"I have invented a complex compound which can accomplish this," he said. "I call it chlorophyll. But you have many more surprises in store for you," he warned. "Wait until your next visit."
I was entranced, but his work appeared still to be no more than an oddity, so I let it pass.
Prime was quite right. On my next visit he showed me his crowning achievement. He called it animal life, a division of his so-called organic creations.
Here he departed almost entirely from our known concept of life-forms. Prime's animals maintained life, or at least a convincing simulation thereof, by ingesting other organic life-forms, both vegetative and animal, and through an awkward procedure of digestion and devious, chemical transformations, generated an interior source of energy.

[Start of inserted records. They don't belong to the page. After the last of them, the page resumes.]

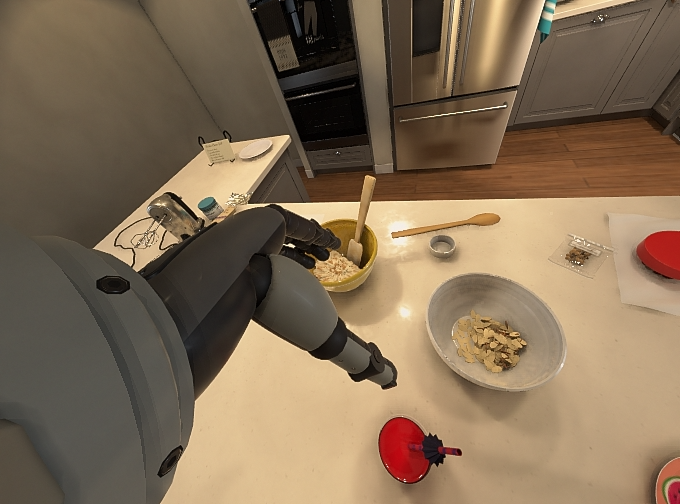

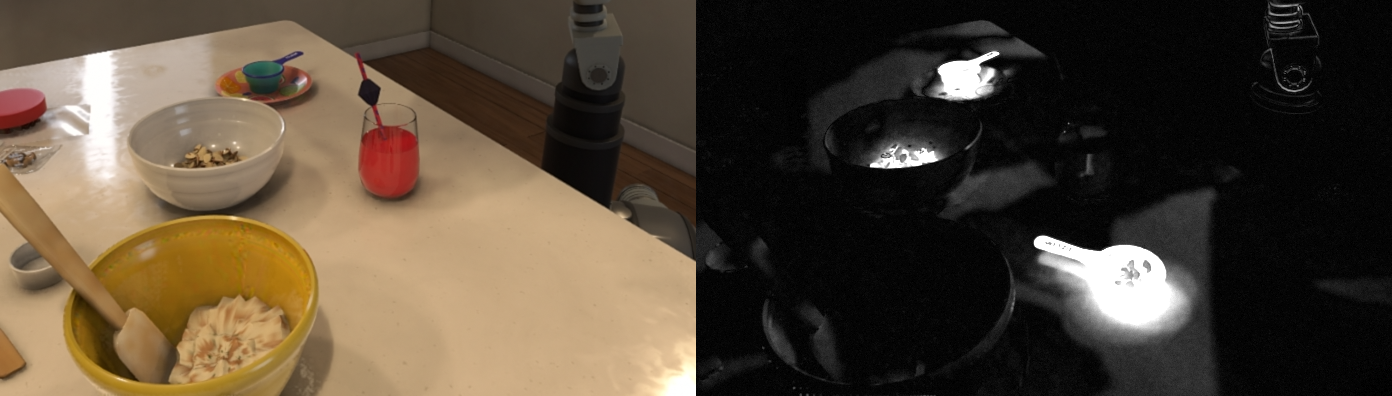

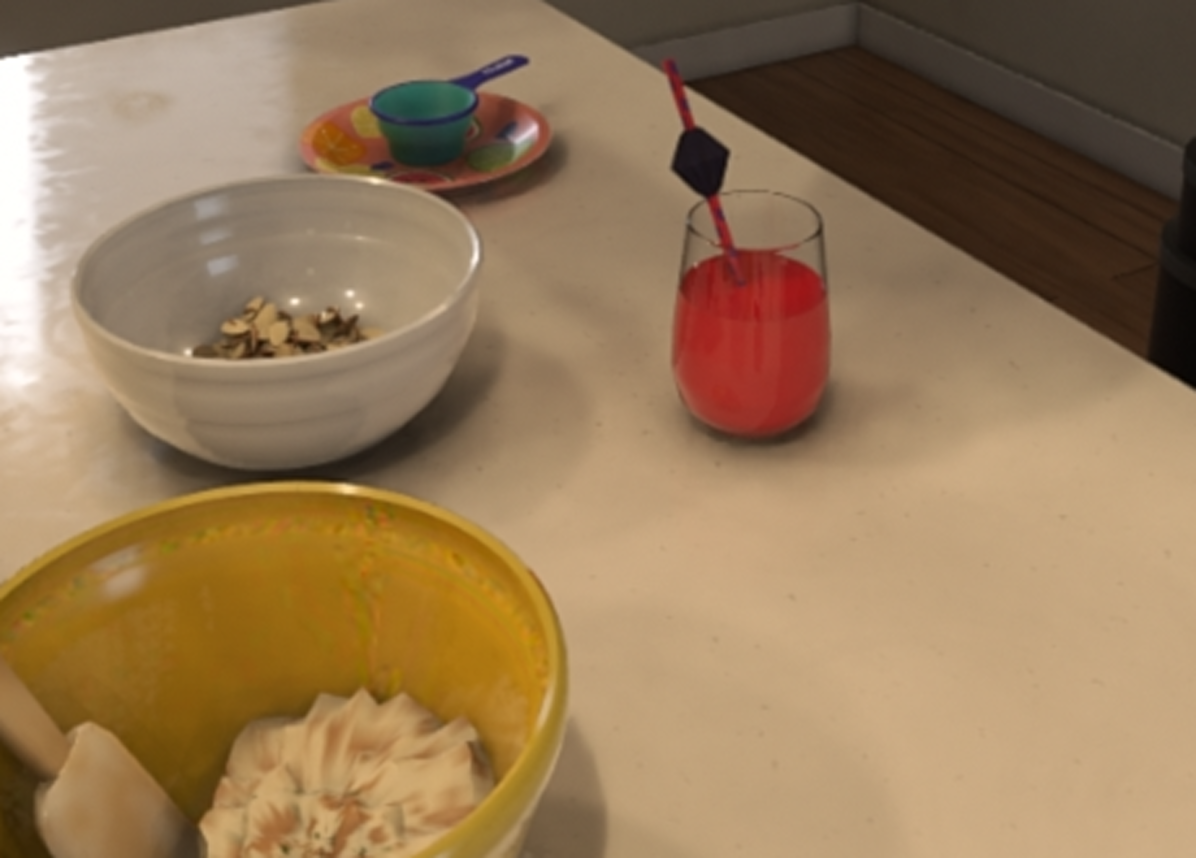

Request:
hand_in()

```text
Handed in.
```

What almost made me report the whole affair at that time was this innovation: Prime's animal life-forms now existed entirely independent of direct radiant energy! Instead, they substituted, of all things, heat-energy, gained from simple oxidation of various so-called organic compounds.
At this point I asked a question to which Prime gave me a very revealing answer. I asked, "How do you define the term, 'organic compound'?"
He lay there in the sun, flash—his iridescence at me in brilliant sparkles from his random facets and announced in a haughty manner: "Organic pertains to any carbon-containing life-form, of which I am the originator, of course."
Now I understood a part of the immensity of Prime's egotism. In devising his own life-form he built it around his own element in which Terra abounds, largely in the gaseous dioxide compound.
I presumed that Prime had attempted to pass on the great Charter of Life to the non-crystalline forms of carbon about him, and, failing that, he enlisted the other elements in combination with carbon to produce his desired end.
Imagine such circuity, though! Substituting heat-energy for light as the basic life-fuel!